JASPER COUNTY, S.C. (WSAV) – Several agencies are working together to battle a growing problem in the Lowcountry: overdoses.
That’s the goal of a new task force formed in Jasper County to fight back against drug dealers.
Already this year, eight people have died from overdoses, with five more deaths under investigation. That’s compared to nine all of last year in the county.
“With COVID-19 people home, people have more free time on their hands, people are worried, they are stressed out and of course they turn to their addictions,” said Jasper County Sheriff Chris Malphrus.
His office has teamed up with the Jasper County Coroner’s Office and the Ridgeland and Hardeeville police department to create the drug and crime task force.
“It is a state of emergency to us, at this point, to do all that we can do to get ahead of this as fast as we can,” Malphrus explained.
The emergency? More drugs on the streets and more people dying.
“Heroin, cocaine, crack,” Malphrus listed. “We are dealing with marijuana now that’s laced with Fentanyl and other major drugs that kill instantly.”
Thirty-two times this year, EMTs, police officers and firefighters have used the anti-overdoses drug Narcan to save a patient’s life. Some of those people have overdosed and almost died two — even three or four times.

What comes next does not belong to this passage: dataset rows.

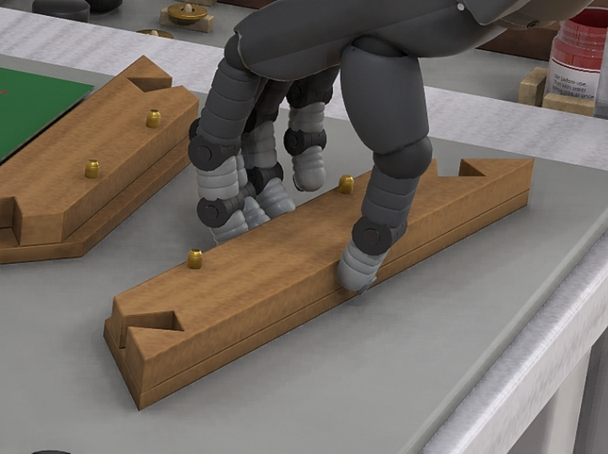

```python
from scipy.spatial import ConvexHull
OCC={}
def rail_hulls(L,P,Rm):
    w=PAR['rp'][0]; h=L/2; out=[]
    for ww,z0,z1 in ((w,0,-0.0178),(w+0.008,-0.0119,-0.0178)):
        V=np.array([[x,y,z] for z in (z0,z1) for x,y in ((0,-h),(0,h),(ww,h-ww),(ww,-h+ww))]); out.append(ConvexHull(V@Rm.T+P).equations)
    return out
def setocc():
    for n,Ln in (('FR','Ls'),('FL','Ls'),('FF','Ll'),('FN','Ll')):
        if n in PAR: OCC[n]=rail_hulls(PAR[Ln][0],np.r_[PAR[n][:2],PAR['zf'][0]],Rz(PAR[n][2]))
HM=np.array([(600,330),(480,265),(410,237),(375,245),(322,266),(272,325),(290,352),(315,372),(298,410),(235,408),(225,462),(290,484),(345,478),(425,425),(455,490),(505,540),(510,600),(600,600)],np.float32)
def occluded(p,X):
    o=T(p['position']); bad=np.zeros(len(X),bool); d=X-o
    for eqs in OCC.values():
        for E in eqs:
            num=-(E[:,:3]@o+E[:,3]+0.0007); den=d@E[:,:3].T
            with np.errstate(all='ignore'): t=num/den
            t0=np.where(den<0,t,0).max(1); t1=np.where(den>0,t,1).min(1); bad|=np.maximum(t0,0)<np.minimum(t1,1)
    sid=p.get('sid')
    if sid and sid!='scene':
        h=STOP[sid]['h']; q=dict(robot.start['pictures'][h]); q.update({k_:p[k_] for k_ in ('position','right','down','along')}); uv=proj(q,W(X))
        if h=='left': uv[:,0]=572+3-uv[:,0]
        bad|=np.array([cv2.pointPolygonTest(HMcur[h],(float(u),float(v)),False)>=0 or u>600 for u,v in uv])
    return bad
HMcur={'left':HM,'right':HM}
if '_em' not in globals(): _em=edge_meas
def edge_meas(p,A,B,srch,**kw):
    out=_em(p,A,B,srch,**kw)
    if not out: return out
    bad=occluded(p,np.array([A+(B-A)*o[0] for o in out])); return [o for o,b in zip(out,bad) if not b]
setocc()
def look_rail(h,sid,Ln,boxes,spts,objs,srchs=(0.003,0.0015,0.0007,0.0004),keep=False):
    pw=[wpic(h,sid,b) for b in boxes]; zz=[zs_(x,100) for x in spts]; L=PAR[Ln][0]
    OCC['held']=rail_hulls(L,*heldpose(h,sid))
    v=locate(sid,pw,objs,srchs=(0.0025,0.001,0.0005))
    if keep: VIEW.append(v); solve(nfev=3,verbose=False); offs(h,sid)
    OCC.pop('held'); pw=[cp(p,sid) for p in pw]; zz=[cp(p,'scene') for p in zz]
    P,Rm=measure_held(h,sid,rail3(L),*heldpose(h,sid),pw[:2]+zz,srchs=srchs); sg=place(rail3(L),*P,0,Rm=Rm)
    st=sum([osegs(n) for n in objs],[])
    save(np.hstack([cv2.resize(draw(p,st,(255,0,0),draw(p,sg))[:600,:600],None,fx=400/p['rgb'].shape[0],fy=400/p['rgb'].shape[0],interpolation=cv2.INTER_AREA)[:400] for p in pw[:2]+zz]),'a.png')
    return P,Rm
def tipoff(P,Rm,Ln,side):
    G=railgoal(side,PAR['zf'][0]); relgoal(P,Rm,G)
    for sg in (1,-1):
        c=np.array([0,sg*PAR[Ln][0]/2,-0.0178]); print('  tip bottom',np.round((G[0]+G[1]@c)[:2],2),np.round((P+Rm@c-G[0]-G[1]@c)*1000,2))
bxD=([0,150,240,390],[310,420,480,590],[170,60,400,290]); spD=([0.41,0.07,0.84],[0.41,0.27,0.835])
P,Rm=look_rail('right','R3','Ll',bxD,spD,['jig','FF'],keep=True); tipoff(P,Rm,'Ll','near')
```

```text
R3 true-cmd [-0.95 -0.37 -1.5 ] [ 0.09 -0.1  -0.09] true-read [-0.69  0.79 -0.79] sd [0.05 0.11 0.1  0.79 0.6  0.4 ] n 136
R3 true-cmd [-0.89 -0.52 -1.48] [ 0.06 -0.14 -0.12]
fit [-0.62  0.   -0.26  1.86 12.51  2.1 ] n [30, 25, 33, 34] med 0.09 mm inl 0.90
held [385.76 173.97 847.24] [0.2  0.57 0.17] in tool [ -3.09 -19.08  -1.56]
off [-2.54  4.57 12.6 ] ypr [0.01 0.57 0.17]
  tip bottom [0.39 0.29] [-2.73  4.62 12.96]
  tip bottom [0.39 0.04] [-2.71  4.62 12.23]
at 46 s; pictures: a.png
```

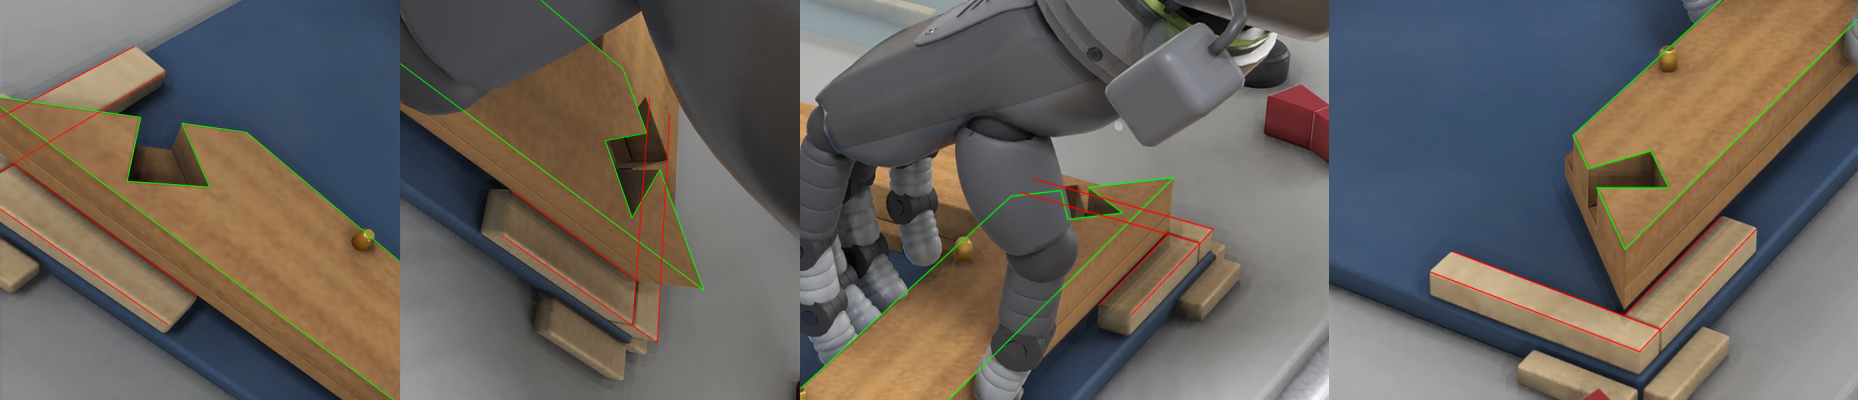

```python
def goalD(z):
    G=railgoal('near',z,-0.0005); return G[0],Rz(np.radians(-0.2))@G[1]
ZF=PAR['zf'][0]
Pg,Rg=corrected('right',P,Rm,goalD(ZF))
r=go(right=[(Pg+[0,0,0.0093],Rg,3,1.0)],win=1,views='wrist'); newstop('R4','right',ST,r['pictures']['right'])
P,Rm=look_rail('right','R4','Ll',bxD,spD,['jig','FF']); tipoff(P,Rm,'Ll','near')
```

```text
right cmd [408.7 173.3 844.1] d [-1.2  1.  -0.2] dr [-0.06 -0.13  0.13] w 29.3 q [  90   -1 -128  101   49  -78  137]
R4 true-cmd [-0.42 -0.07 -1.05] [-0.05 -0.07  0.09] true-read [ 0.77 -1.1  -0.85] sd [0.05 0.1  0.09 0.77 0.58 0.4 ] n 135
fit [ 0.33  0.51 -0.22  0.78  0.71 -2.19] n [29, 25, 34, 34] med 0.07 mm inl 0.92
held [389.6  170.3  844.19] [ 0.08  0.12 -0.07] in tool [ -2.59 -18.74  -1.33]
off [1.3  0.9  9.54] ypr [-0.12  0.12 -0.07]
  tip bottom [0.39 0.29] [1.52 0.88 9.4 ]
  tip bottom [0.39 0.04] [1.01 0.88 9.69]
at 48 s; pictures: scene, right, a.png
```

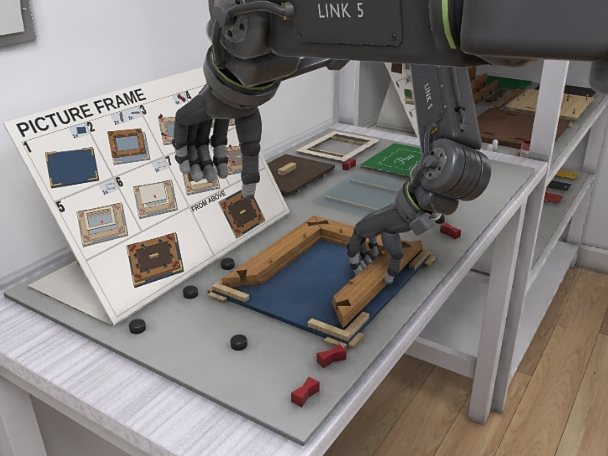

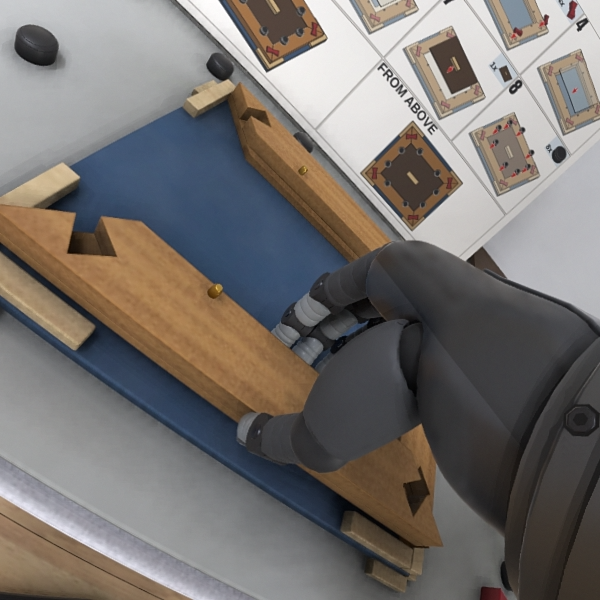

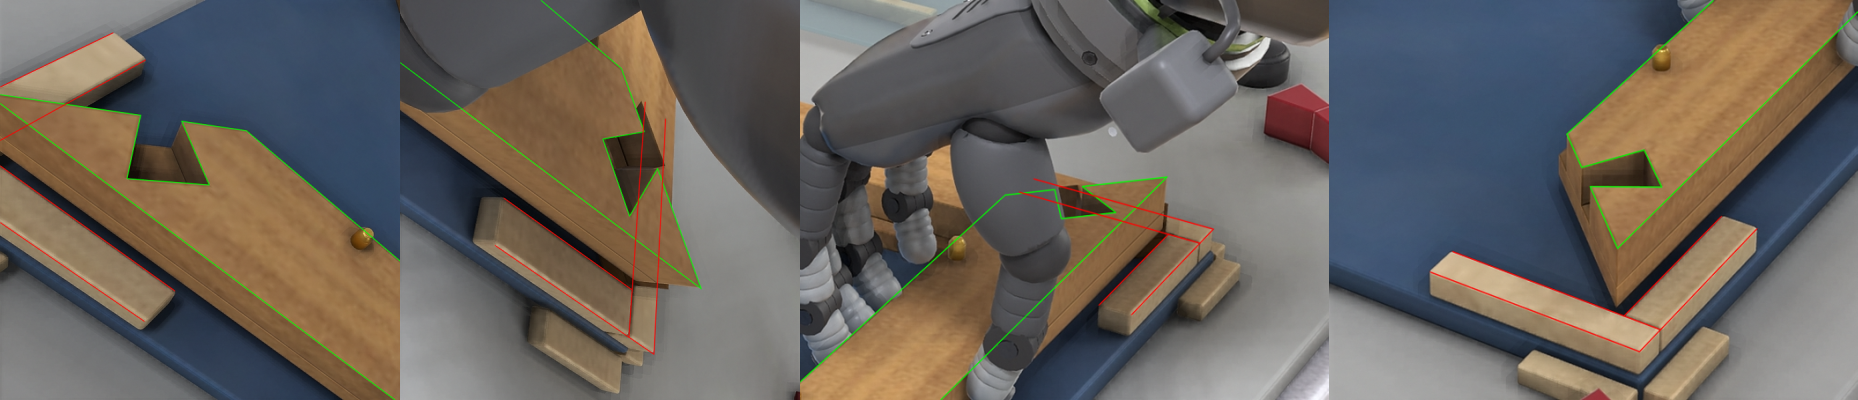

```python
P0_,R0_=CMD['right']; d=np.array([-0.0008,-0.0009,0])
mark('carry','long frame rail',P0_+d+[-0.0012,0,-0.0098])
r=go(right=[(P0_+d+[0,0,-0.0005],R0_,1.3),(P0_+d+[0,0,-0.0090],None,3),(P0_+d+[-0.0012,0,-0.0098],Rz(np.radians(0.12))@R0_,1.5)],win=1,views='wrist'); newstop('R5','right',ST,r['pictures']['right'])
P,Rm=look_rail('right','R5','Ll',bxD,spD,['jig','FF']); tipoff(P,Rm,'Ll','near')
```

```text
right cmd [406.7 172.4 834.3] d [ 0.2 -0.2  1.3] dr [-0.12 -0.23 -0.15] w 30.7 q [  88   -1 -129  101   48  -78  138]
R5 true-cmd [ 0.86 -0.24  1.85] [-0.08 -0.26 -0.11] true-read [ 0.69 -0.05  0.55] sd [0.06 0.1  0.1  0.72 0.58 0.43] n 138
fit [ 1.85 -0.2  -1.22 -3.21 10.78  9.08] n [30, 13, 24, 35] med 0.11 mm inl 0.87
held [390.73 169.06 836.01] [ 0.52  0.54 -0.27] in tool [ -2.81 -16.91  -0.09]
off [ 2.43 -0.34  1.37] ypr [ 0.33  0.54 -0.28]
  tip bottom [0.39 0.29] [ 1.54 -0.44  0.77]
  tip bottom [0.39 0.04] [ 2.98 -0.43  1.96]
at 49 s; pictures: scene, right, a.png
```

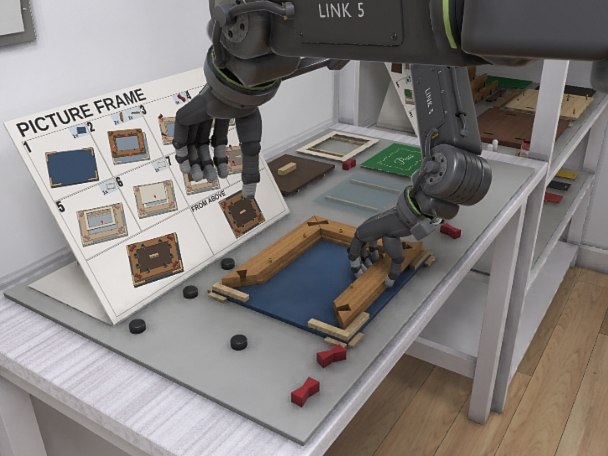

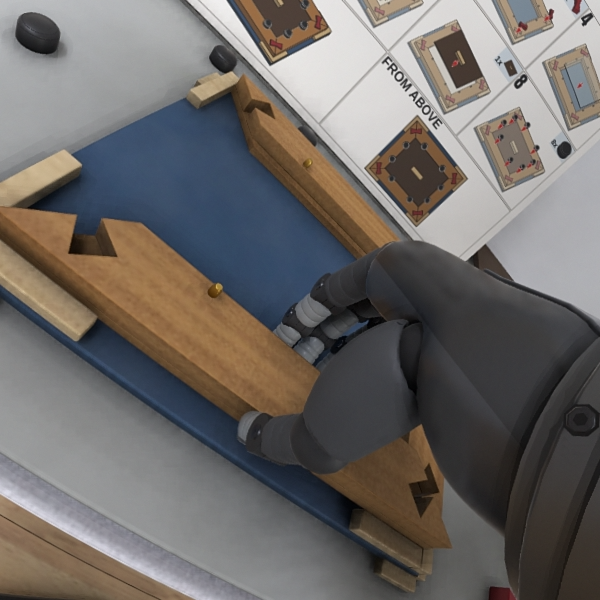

That’s why stopping the spread of these drugs is “imperative,” according to everyone involved. The task force members will focus on recent drug overdose death investigations, county-wide drug investigations and high visibility proactive policing.
“We are dealing with the same people,” the sheriff said. “We are dealing with the same drug dealers, we are dealing with the same drug house, we are dealing with the same user’s dealers, movers from A to Z.”
Those movers aren’t moving into local neighborhoods. Instead, investigators say they stop along I-95, setting up shop in local hotels and selling to anyone who comes by.
“It is not just our residents, it’s people that are coming here and they can see the drug market in Jasper County as a way to make money, not just jasper but everywhere,” said Malphrus. “To come here and see it’s the interstate and to see they have people stopping and spending the night at extended-stay places here they see it as a market as an opportunity.
“Even though it’s illicit drugs, it’s a way to make money and we want them to know you cannot do that in Jasper County.”
“No criminal has a boundary,” said Hardeeville Police Chief Sam Woodward.
“It doesn’t stop at the city limits of Hardeeville,” he said. “It doesn’t stop at the county line of Jasper County.”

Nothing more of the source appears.